The first time she filled the void in her life with catfishing came after she created an account under the guise of Amanda Williams.
“The fictional character I’d created was the version of me that I so desperately wanted to be,” she said.
“The profile had hundreds of friends and I was finally getting the attention from men that I had always wanted for myself.”
With the account a hit online, the girl devised a plan in which she messaged the popular girls from her school as Amanda to try and give her real-self some credibility within the in-crowd.
However, the girls soon discovered the mobile number on Amanda’s account matched the number listed on her real account and the game was over.
“I went from being invisible to being totally shunned,” she said.
After failing to gain popularity through catfishing, the girl was the target of relentless bullying, which became so intense she was forced to change schools.
“What should’ve been an opportunity to reclaim my social life became fuel for my catfishing,” she said.
“I spent all my free time on social media, building Amanda Williams’s life like an avatar on The Sims.”
By now the girl had honed her craft and became meticulous about how she created the fabricated accounts.
She would scout the likes of Instagram to find a pretty girl with less than a 1000 followers and once located, she would steal her pictures.
“I don’t upload all of the stolen photos at once. I trickle them in, just like a normal person would,” she said.
“I always find the girl I’m stealing photos from on Facebook and I block every single person on her friends list.
“I’ve spent entire days doing this — actively blocking people who might catch on to the ruse.”
In addition to pictures, the girl would add close to 150 strangers to give the account authenticity.
She would also create other fake accounts she would use to pose as the fake friends on her fake profile.
With all the pieces of the puzzle complete, the girl was free to go about catfishing the world.
Although knowing what she was doing was wrong, she justified her actions by saying she never embezzled people out of money, rather only used the profiles to gain the attention she had always longed for.
“On the fake accounts, I could open up to people in a way that I couldn’t in real life,” she said.

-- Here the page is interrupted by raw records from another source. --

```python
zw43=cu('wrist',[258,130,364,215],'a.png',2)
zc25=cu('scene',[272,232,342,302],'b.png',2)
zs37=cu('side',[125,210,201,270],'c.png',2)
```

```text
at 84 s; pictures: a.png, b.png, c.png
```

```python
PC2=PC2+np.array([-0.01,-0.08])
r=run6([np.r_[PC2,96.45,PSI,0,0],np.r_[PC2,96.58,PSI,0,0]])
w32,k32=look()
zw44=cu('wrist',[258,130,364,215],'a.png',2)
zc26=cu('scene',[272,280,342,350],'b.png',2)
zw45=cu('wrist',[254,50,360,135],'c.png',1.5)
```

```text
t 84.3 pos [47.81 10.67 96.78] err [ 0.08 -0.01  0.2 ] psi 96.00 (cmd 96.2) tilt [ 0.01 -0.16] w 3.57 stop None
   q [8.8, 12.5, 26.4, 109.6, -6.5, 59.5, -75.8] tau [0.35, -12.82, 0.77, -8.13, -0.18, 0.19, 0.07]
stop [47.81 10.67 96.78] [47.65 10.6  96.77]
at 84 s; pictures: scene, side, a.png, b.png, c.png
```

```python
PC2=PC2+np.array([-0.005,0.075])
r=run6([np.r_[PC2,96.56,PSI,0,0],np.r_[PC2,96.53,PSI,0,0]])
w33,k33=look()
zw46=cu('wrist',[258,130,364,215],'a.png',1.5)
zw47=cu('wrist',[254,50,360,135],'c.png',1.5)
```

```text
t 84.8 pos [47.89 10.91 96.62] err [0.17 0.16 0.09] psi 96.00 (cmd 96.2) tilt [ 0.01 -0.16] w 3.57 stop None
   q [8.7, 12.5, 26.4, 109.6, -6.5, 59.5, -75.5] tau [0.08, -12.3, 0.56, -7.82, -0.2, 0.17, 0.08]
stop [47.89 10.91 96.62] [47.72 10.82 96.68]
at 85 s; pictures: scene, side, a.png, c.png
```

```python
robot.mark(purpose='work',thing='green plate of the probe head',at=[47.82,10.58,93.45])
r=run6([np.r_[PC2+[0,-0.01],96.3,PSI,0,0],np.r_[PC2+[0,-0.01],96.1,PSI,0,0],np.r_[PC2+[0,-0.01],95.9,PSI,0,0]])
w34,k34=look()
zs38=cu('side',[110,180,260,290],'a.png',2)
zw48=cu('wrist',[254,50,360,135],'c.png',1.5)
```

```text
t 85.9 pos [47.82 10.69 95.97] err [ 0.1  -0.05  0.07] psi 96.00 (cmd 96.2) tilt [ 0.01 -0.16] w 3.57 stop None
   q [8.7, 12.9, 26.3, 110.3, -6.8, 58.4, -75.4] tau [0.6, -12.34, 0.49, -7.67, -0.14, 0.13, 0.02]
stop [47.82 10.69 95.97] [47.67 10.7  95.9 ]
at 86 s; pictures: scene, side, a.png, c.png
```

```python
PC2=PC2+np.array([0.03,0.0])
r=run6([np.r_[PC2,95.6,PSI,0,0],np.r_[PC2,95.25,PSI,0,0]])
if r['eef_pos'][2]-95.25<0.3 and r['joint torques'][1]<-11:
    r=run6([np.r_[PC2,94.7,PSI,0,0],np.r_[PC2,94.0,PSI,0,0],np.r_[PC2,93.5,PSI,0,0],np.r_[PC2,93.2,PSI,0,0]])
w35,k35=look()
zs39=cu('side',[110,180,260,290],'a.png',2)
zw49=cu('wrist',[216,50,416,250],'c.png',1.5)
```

“Other girls my age had boyfriends and best friends, but I had my MySpace friends — people who cared about me, who let me vent, who asked me about my day.
However, what started as a way to gain attention soon become a sick addiction that left her filled with the negative emotions she was trying to escape.
“I’ve never had a real friend, a real relationship. I’ve never had a job. I wasted all of my teenage years doing this,” she said.
“I’ve isolated myself so much that now, whenever I’m with groups of people, I get severe anxiety.
“I can barely leave my house, because the entire world that I’ve created for myself is inside of my computer.”
Today, the girl is working through her problems and has deactivated all of her fake accounts, except for Amanda Williams.
“My existence hinges on this fake account, because it has defined who I am for so long,” she said.
“But while Amanda Williams grew up, I never gave myself the chance.”